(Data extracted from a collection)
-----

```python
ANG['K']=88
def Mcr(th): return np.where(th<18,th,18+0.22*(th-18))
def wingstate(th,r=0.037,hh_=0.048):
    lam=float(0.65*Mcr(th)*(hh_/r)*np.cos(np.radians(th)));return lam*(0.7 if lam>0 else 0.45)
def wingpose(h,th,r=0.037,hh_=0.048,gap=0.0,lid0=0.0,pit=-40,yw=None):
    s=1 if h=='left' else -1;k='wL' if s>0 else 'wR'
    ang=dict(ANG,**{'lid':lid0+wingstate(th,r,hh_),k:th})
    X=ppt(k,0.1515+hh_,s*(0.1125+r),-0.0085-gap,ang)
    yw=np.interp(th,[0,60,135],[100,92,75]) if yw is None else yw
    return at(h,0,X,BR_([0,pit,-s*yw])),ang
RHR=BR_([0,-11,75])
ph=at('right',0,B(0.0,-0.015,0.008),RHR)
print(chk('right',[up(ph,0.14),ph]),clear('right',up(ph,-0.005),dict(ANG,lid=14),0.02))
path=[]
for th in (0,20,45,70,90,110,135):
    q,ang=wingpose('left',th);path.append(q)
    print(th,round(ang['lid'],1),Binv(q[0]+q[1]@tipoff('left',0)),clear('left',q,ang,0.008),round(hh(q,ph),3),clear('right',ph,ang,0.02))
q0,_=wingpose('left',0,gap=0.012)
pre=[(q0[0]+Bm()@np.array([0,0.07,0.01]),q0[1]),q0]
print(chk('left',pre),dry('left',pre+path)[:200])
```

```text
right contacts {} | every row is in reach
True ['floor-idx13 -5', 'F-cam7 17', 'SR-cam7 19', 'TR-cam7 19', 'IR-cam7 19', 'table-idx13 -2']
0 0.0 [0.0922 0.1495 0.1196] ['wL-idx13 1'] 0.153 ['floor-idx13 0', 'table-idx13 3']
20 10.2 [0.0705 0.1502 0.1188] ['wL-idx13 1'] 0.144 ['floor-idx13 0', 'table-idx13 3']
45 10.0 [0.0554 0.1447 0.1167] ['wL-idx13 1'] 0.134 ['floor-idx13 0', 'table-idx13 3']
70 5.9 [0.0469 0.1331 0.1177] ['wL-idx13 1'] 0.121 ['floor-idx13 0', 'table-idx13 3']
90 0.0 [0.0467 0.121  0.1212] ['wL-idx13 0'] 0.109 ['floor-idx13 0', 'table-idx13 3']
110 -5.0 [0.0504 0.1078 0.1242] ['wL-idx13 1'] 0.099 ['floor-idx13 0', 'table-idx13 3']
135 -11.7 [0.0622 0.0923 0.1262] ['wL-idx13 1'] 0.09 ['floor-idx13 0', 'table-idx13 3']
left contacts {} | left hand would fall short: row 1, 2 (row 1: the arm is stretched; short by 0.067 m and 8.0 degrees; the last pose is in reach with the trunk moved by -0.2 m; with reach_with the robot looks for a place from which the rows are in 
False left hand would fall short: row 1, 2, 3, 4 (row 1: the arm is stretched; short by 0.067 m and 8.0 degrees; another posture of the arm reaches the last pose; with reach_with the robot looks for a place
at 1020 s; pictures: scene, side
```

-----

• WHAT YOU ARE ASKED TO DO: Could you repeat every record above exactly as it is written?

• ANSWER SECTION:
```python
ANG['K']=88
def Mcr(th): return np.where(th<18,th,18+0.22*(th-18))
def wingstate(th,r=0.037,hh_=0.048):
    lam=float(0.65*Mcr(th)*(hh_/r)*np.cos(np.radians(th)));return lam*(0.7 if lam>0 else 0.45)
def wingpose(h,th,r=0.037,hh_=0.048,gap=0.0,lid0=0.0,pit=-40,yw=None):
    s=1 if h=='left' else -1;k='wL' if s>0 else 'wR'
    ang=dict(ANG,**{'lid':lid0+wingstate(th,r,hh_),k:th})
    X=ppt(k,0.1515+hh_,s*(0.1125+r),-0.0085-gap,ang)
    yw=np.interp(th,[0,60,135],[100,92,75]) if yw is None else yw
    return at(h,0,X,BR_([0,pit,-s*yw])),ang
RHR=BR_([0,-11,75])
ph=at('right',0,B(0.0,-0.015,0.008),RHR)
print(chk('right',[up(ph,0.14),ph]),clear('right',up(ph,-0.005),dict(ANG,lid=14),0.02))
path=[]
for th in (0,20,45,70,90,110,135):
    q,ang=wingpose('left',th);path.append(q)
    print(th,round(ang['lid'],1),Binv(q[0]+q[1]@tipoff('left',0)),clear('left',q,ang,0.008),round(hh(q,ph),3),clear('right',ph,ang,0.02))
q0,_=wingpose('left',0,gap=0.012)
pre=[(q0[0]+Bm()@np.array([0,0.07,0.01]),q0[1]),q0]
print(chk('left',pre),dry('left',pre+path)[:200])
```

```text
right contacts {} | every row is in reach
True ['floor-idx13 -5', 'F-cam7 17', 'SR-cam7 19', 'TR-cam7 19', 'IR-cam7 19', 'table-idx13 -2']
0 0.0 [0.0922 0.1495 0.1196] ['wL-idx13 1'] 0.153 ['floor-idx13 0', 'table-idx13 3']
20 10.2 [0.0705 0.1502 0.1188] ['wL-idx13 1'] 0.144 ['floor-idx13 0', 'table-idx13 3']
45 10.0 [0.0554 0.1447 0.1167] ['wL-idx13 1'] 0.134 ['floor-idx13 0', 'table-idx13 3']
70 5.9 [0.0469 0.1331 0.1177] ['wL-idx13 1'] 0.121 ['floor-idx13 0', 'table-idx13 3']
90 0.0 [0.0467 0.121  0.1212] ['wL-idx13 0'] 0.109 ['floor-idx13 0', 'table-idx13 3']
110 -5.0 [0.0504 0.1078 0.1242] ['wL-idx13 1'] 0.099 ['floor-idx13 0', 'table-idx13 3']
135 -11.7 [0.0622 0.0923 0.1262] ['wL-idx13 1'] 0.09 ['floor-idx13 0', 'table-idx13 3']
left contacts {} | left hand would fall short: row 1, 2 (row 1: the arm is stretched; short by 0.067 m and 8.0 degrees; the last pose is in reach with the trunk moved by -0.2 m; with reach_with the robot looks for a place from which the rows are in 
False left hand would fall short: row 1, 2, 3, 4 (row 1: the arm is stretched; short by 0.067 m and 8.0 degrees; another posture of the arm reaches the last pose; with reach_with the robot looks for a place
at 1020 s; pictures: scene, side
```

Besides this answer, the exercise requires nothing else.